Is Evolutionary Naturalism True?
The prevailing worldview within the scientific and academic communities is that the material world of nature, which can be observed, measured and quantified by science, encompasses the whole of reality. This philosophical conviction that nature is “all there is” is called materialism or naturalism.
Naturalism is the basis of what is usually taught about the origin and development of life in our schools and universities. Our children are taught that the extraordinary complexity and variety of life on earth evolved over very long periods of time through purely natural processes, such as natural selection acting on random variations and “survival of the fittest,” without any divine plan or guidance at all.
It is understandable for scientists to have a naturalistic perspective. Scientists are charged with pursuing a rational understanding of natural occurrences according to their best judgment. For a scientist to admit that “God did it” is sometimes seen as giving up on science. However, many in the scientific and academic community rigidly embrace a materialistic ideology and naturalistic worldview which artificially rules out the possibility that God had anything to do with the origin and development of life on earth. This view of evolutionary theory is called evolutionary naturalism or atheistic evolution.

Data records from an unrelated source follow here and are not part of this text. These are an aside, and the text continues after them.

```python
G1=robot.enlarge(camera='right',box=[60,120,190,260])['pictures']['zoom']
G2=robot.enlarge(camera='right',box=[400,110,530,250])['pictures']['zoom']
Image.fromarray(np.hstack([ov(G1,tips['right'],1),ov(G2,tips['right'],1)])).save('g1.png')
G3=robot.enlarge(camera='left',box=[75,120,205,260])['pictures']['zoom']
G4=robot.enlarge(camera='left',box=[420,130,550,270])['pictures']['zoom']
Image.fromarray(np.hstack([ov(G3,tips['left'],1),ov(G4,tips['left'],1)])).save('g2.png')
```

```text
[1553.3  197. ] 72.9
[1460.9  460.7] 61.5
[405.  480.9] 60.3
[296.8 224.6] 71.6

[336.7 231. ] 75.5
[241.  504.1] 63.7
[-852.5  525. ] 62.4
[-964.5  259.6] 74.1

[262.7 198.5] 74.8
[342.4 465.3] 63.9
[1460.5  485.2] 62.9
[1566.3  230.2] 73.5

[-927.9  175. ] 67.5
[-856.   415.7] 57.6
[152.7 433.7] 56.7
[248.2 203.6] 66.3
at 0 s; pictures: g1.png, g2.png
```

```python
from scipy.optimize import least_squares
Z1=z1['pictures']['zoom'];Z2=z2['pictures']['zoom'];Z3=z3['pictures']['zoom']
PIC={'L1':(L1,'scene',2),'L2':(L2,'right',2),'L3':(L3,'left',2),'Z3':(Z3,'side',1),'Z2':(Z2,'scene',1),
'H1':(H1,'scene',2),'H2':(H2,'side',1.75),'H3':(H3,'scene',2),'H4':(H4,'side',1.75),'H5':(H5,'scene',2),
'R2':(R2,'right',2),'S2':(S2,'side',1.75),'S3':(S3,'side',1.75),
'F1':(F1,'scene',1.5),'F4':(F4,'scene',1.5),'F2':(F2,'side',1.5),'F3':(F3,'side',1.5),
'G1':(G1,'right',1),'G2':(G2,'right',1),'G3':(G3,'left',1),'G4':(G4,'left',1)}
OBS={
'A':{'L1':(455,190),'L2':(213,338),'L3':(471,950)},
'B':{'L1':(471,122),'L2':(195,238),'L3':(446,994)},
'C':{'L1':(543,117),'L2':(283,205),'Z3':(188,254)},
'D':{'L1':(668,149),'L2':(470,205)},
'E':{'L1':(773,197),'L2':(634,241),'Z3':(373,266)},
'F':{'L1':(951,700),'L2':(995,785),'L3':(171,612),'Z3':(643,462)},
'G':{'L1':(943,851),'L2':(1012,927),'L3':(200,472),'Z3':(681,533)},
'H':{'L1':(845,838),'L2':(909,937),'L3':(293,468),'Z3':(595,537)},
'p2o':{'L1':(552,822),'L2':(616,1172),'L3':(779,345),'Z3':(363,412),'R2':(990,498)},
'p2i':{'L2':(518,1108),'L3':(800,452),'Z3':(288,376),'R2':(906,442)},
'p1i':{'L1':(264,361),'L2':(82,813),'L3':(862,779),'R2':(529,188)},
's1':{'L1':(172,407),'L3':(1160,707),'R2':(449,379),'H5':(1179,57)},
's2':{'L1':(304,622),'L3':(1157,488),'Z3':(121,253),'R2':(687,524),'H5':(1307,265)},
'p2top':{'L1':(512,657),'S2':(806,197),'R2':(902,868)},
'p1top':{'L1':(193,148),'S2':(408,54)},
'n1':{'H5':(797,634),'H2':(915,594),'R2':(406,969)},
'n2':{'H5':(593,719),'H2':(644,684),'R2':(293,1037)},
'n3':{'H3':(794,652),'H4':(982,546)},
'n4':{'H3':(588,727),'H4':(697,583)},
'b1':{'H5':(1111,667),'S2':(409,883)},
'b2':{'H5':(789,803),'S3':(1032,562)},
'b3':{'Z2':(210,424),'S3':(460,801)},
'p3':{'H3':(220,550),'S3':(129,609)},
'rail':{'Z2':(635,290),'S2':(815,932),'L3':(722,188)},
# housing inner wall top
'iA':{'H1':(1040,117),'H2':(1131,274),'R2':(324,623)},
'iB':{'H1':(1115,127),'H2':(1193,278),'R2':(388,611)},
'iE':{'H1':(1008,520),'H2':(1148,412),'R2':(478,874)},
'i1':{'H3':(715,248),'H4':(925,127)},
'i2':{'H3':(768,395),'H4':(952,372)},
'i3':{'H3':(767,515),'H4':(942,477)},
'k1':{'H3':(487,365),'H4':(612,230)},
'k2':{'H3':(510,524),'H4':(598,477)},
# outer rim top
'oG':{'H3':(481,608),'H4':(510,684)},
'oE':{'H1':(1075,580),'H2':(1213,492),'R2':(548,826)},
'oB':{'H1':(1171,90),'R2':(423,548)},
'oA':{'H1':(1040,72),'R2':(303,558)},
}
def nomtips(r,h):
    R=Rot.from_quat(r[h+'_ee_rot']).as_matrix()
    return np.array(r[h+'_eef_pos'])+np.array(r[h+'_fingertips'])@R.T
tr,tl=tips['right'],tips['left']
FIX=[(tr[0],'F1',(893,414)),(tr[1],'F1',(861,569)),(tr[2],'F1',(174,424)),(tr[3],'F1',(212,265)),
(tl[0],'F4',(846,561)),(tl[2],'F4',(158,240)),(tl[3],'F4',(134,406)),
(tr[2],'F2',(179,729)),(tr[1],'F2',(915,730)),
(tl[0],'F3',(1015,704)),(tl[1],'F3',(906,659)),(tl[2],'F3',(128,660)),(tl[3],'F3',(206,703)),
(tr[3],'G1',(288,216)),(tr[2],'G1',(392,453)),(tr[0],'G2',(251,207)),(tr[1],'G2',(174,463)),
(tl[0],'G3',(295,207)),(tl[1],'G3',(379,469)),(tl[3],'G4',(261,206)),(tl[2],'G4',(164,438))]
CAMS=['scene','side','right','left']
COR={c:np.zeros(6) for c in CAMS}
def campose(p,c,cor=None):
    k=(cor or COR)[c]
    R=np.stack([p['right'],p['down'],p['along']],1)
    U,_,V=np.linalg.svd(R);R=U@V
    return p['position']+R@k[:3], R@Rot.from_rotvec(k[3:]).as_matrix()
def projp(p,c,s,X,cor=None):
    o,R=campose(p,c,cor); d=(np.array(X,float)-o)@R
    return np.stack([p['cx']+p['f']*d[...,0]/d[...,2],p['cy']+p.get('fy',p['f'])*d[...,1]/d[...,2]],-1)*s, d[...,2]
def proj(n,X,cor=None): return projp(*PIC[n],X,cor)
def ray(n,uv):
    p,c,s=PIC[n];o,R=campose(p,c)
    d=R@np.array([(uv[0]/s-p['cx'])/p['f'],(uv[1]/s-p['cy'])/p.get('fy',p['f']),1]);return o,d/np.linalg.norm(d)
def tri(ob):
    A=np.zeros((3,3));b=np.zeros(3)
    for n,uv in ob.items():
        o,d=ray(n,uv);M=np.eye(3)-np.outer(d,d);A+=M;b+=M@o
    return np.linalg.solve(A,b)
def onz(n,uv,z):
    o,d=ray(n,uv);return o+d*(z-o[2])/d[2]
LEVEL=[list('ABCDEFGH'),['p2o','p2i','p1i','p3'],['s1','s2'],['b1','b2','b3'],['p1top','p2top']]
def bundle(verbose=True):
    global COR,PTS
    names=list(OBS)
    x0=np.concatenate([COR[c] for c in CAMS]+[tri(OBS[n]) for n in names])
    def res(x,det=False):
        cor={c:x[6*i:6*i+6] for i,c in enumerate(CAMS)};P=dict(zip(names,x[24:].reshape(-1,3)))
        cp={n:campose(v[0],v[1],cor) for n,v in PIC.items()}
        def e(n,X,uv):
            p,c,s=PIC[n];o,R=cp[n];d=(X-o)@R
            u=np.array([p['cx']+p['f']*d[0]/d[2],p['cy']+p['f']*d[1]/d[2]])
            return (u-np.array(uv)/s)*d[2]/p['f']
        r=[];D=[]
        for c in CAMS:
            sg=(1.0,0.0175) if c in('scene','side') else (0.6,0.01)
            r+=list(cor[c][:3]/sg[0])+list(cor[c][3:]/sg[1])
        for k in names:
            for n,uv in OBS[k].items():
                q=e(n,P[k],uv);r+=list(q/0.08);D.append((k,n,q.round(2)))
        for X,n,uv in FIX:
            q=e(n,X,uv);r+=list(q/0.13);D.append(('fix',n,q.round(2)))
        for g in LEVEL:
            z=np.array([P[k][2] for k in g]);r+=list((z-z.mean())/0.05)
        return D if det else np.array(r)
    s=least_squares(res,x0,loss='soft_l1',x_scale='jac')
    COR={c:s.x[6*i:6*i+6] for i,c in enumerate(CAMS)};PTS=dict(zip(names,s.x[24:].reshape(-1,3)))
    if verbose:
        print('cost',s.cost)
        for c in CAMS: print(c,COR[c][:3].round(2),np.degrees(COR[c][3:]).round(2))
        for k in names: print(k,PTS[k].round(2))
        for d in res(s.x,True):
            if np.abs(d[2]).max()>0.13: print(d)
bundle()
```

This naturalistic view of our universe’s history essentially holds that “Hydrogen is a light, odorless gas, which, given enough time, turns into people” (quoting cosmologist Edward R. Harrison). Hydrogen was indeed the primordial element after the Big Bang and the early universe was mostly hydrogen. Gravity then condensed that gas into stars, in whose cores hydrogen atoms were fused into heavier elements, including those necessary for life. Some of those stars exploded, ejecting the heavier elements out into space. Gravity then formed these elements into new stars and planets, including our own where life appeared.
Most mainstream scientists, however, would have us believe the incredible; namely, that hydrogen just turned into people without any divine plan or guidance at all. But is it reasonable to expect that hydrogen could have just turned into people, even over very long periods of time, without any divine plan or guidance? Surely, the extremely unlikely chain of events that enabled hydrogen to turn into people had a primary and intelligent cause to guide and direct this exceedingly improbable hydrogen-to-humans process.
Furthermore, since humans are confined by the “space-time continuum,” it is impossible to preclude the possibility of any reality outside of that continuum. We are unlikely to be able to perceive the whole of reality because we are limited by our five senses and the tools we have designed to enhance them. For example, imagine if we did not have the sense of sight. How would we ever know the beauty of a magnificent, red sunset? That red sunset is reality. Nevertheless, how could we describe that reality, or the colors of a rainbow, to a person who has been blind since birth? For without our sense of sight we would be totally unaware of that reality. In short, we are too blinded by human limitations to know for certain that the natural world encompasses the whole of reality.
So, evolution per se is not the main challenge to faith in God. Rather, the main challenge to faith is the widespread assertion within the scientific and academic communities that the material world of nature is all that exists and that natural causes all by themselves are fully adequate to explain the origin and development of life on earth. However, a science that considers only natural causes for the origin and complexity of life on earth is a crippled science. It is unable to discover the whole truth, since intelligent causes are artificially ruled out. Thus, those holding a materialistic ideology and naturalistic worldview are unable to recognize if evolution was designed to happen and could have been God’s method of creation.